Fab revamp delays Lattice Semiconductor's FPGA architecture

Fab revamp delays Lattice Semiconductor's FPGA architecture
By Chris Edwards, EE Times UK
March 25, 2002 (1:40 p.m. EST)
URL: http://www.eetimes.com/story/OEG20020322S0001

Lattice Semiconductor has been forced to delay the introduction of its own-design FPGA architecture to the end of the second quarter because of streamlining at one of its foundries.

Taiwanese foundry UMC, Lattice's supplier, has ended production at one of its fabs, forcing the chip company to transfer the process and the design for the FPGA to another UMC facility.

Although the second fab supports the same process, Lattice is re-qualifying the sub-0.18µm technique, incurring at least a three-month delay.

Lattice has launched a separate series of FPGAs produced by the design team that it acquired from Agere Systems late last year.

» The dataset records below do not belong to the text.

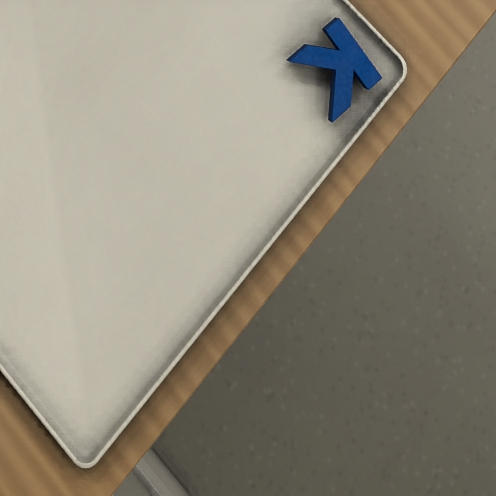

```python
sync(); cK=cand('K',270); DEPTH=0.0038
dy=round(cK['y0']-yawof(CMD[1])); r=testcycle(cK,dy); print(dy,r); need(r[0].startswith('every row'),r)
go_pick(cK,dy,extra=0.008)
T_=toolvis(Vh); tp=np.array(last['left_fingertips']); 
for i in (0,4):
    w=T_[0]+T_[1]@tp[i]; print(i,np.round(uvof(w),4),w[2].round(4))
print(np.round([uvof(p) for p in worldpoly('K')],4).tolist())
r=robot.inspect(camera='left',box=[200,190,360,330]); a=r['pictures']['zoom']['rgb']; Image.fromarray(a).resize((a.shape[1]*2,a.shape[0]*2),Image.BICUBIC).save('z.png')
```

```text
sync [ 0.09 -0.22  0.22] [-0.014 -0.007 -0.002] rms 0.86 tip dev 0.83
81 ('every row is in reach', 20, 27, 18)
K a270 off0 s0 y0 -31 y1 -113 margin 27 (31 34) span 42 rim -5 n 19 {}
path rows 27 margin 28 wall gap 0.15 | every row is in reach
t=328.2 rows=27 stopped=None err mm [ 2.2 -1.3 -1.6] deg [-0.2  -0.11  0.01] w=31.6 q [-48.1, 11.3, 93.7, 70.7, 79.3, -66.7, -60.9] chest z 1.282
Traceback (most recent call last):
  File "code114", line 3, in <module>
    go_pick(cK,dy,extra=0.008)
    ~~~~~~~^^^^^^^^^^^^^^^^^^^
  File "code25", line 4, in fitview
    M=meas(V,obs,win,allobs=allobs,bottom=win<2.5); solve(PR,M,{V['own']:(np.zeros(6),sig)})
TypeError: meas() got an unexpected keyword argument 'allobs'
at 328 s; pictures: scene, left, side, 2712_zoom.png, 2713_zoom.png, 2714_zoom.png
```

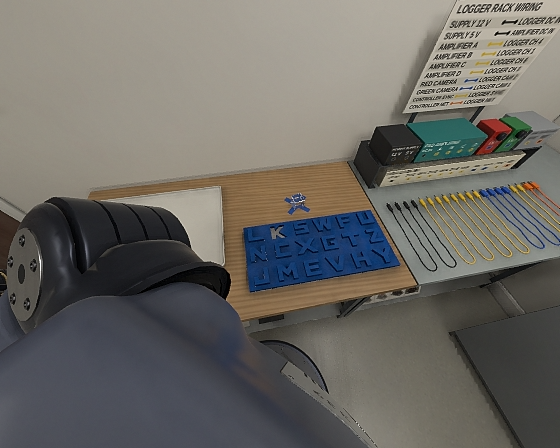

These focus on comms-oriented applications.

Lattice plans a more generic family based on an architecture brought in as part of its acquisition of Vantis from AMD in 1998. Stan Kopec, vice-president of marketing for Lattice, says the Vantis architecture "has mutated substantially since then".

Last year, UMC said it would streamline production to focus on a smaller number of 12in lines in favour of 8in production. At the start of 2001, the company had six fabs in production on 8in lines, but closed its 8B and 8F sites because of low capacity utilisation.

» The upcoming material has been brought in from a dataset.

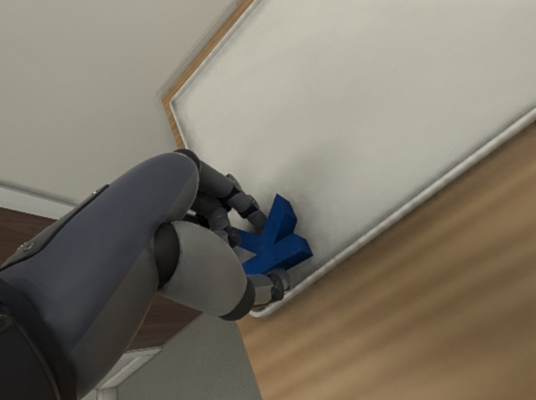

Cyrus Tsui, Lattice's chairman and CEO, said: "The FPGA was slated for introduction at the end of last year. It is scheduled now probably for the end of Q2. Half of that delay is because of the fab shutdown. It is the same process but at a different fab."

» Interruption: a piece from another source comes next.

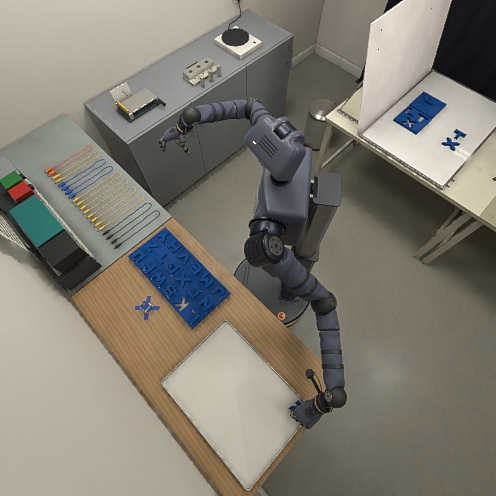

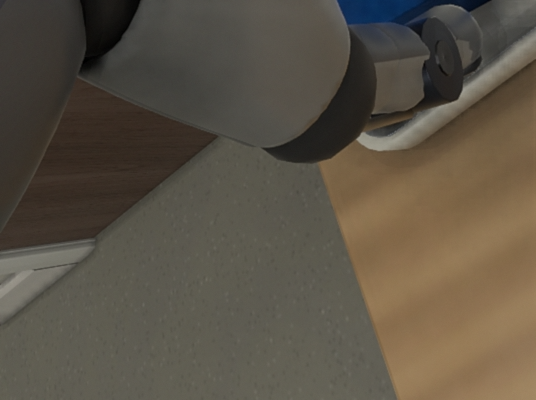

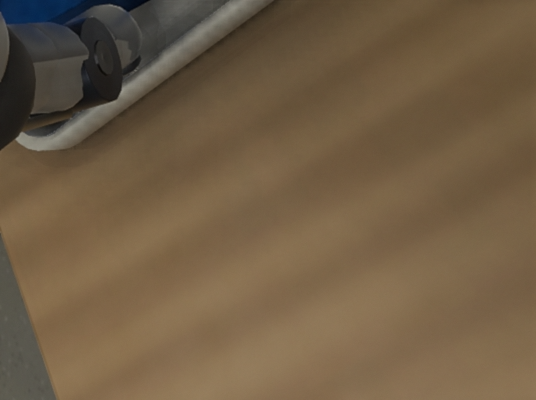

The Agere parts are being built at another foundry, TSMC, on a 0.16µm process with aluminium wiring and transistors running from 1.5V. Tsui says continuing problems with low-k dielectrics in terms of manufacturability and reliability on copper processes mean there is very little foundry production of true 0.13µm devices.

"If you see a lot of announcements on 0.13µm but with a core voltage of 1.5V, you know it is not a true 0.13µm process. Ours is an honest 0.16µm," said Tsui.

"It is the sooner the better [for devices to move to] copper, but that will be as soon as the low-k dielectric becomes reliable."